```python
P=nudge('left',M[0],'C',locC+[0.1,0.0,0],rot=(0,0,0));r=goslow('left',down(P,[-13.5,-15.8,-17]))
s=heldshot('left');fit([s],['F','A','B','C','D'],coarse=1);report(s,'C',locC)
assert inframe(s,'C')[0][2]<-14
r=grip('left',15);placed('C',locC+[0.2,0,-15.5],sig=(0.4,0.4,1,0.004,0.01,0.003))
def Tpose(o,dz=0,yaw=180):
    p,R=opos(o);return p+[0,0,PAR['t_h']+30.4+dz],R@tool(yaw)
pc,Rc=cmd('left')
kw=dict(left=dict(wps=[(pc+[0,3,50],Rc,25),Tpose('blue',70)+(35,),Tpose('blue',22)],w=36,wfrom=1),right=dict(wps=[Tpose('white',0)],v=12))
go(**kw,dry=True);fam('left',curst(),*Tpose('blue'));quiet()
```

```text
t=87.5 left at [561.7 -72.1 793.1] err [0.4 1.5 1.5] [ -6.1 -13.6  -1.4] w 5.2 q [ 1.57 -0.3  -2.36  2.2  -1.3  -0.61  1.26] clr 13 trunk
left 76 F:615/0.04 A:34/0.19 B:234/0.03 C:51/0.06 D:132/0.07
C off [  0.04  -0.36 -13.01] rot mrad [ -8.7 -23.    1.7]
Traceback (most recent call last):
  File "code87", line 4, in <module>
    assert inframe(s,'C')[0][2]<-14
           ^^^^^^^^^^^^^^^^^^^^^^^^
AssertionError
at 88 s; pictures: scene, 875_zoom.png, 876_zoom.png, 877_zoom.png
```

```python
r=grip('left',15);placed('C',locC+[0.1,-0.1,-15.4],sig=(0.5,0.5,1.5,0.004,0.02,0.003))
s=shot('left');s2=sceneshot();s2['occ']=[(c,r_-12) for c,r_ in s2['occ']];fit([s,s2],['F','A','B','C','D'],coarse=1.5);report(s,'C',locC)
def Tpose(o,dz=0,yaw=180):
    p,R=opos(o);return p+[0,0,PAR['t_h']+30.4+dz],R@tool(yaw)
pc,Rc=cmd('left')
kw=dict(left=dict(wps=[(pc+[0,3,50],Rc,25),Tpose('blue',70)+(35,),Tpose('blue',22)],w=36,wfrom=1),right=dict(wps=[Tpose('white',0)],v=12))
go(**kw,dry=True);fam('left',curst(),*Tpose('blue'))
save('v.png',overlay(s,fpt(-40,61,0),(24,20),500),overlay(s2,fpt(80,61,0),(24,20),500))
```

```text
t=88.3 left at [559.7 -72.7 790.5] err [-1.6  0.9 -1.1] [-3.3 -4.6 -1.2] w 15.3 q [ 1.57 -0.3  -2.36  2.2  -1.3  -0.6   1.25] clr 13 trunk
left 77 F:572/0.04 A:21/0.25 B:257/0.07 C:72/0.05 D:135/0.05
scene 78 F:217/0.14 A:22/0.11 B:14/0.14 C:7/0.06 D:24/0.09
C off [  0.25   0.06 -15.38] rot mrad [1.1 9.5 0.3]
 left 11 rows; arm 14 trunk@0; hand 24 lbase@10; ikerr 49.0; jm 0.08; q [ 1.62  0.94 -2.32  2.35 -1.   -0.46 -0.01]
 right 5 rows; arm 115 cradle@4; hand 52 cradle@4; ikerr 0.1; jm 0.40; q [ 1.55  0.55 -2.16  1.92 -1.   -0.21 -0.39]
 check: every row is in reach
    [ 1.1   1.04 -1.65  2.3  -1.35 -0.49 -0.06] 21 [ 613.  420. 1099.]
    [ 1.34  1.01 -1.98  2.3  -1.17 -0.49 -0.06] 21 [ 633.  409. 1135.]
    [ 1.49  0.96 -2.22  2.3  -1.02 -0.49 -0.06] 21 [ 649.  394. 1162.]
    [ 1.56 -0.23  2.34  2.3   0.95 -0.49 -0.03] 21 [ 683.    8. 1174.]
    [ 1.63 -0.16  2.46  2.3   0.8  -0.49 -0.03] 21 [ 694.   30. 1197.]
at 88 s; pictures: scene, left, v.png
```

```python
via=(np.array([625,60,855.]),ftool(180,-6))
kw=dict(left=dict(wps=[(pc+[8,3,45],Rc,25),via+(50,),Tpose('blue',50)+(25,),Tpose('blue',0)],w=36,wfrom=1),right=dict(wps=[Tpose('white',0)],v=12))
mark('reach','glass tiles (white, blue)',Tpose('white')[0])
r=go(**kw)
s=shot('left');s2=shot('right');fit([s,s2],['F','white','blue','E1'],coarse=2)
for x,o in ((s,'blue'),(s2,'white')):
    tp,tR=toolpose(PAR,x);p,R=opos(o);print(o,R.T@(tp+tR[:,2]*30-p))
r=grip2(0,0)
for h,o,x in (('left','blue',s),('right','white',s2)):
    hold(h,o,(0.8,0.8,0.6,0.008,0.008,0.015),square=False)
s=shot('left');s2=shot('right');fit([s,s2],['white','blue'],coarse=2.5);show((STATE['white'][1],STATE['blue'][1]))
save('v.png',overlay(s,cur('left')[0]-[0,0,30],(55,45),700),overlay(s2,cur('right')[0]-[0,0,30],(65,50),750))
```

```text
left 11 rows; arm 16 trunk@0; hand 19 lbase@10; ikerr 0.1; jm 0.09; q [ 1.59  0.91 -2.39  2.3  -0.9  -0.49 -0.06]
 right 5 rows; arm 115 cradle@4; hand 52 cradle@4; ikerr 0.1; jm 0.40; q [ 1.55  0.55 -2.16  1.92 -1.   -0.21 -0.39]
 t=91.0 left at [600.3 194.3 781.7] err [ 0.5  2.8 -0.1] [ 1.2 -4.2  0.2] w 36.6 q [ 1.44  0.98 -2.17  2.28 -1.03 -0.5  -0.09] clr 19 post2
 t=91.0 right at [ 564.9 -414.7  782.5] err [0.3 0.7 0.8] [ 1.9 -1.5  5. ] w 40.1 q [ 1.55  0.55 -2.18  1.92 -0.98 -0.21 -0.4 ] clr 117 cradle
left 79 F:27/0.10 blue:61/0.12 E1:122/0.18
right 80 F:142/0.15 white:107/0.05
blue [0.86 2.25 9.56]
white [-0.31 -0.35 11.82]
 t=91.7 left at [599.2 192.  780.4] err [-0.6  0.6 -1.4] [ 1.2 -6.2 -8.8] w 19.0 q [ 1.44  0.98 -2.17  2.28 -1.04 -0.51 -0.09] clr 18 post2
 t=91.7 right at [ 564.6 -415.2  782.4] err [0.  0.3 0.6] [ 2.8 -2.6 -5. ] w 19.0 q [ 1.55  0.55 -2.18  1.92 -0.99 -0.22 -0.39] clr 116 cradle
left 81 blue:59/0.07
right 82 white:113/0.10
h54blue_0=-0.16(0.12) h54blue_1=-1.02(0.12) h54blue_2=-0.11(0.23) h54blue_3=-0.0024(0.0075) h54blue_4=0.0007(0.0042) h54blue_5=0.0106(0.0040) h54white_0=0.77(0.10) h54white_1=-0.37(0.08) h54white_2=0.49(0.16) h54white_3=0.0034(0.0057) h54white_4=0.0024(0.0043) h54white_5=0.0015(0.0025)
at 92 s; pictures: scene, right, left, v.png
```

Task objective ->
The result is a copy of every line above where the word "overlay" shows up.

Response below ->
save('v.png',overlay(s,fpt(-40,61,0),(24,20),500),overlay(s2,fpt(80,61,0),(24,20),500))
save('v.png',overlay(s,cur('left')[0]-[0,0,30],(55,45),700),overlay(s2,cur('right')[0]-[0,0,30],(65,50),750))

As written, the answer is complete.